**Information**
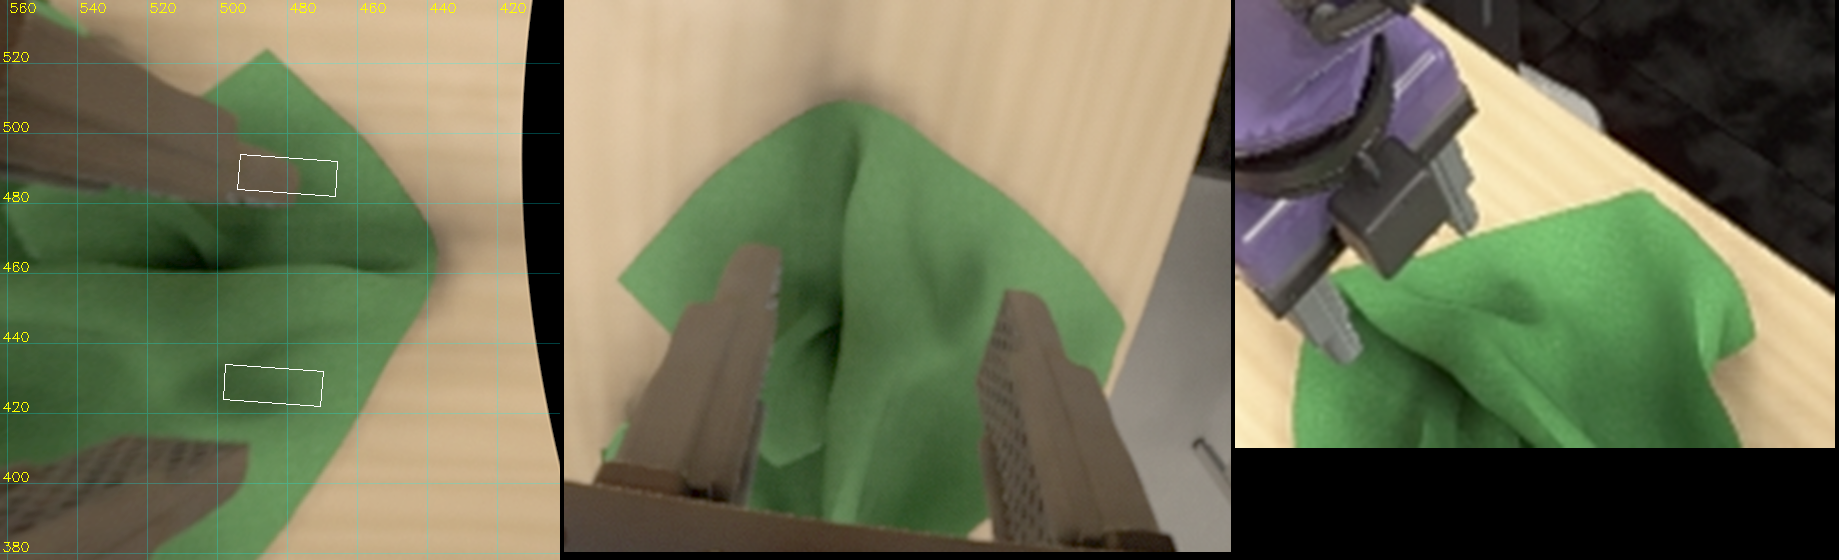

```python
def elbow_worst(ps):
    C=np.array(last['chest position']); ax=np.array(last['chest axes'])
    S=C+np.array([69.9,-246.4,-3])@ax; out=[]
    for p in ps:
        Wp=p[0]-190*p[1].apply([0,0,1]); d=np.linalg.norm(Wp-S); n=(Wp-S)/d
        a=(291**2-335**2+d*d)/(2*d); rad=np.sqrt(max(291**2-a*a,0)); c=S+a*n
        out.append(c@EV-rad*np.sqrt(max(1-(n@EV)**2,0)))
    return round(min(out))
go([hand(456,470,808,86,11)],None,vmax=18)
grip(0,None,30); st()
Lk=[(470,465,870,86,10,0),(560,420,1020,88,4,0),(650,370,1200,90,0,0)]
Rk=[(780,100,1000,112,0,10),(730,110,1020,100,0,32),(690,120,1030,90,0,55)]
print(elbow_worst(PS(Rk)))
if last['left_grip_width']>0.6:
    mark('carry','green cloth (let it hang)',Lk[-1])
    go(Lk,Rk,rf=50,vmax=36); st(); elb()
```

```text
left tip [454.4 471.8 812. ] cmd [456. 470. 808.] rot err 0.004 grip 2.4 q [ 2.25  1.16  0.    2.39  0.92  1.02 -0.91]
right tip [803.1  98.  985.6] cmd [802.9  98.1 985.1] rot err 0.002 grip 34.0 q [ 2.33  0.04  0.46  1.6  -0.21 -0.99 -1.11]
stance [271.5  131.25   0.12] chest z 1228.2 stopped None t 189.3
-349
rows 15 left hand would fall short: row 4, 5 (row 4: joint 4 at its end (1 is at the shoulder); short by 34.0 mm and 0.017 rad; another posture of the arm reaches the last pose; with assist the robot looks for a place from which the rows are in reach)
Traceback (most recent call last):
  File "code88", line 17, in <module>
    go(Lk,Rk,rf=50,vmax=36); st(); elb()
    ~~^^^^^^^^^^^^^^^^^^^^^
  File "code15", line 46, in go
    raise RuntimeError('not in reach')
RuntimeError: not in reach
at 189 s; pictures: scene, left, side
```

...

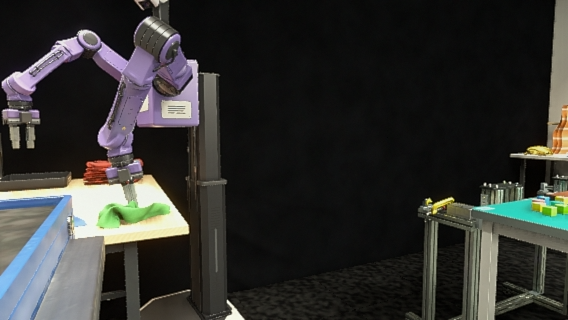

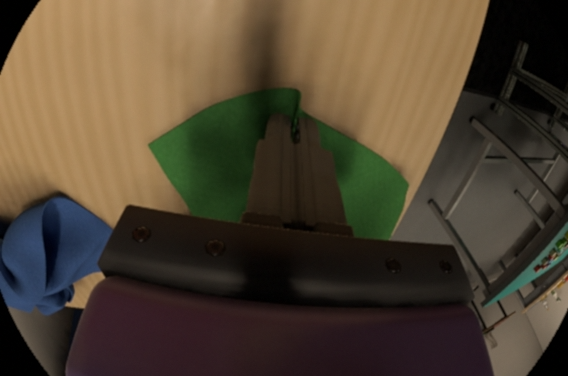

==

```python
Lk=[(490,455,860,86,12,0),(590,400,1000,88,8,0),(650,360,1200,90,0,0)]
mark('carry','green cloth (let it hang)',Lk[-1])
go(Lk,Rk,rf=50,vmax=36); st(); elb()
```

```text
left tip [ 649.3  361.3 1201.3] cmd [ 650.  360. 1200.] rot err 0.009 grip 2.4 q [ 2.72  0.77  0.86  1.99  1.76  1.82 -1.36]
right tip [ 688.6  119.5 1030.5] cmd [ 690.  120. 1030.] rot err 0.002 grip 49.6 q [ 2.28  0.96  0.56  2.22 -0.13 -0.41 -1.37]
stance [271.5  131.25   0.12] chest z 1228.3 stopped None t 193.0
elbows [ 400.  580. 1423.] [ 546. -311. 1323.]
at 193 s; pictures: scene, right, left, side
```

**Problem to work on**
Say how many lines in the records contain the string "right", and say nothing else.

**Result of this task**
3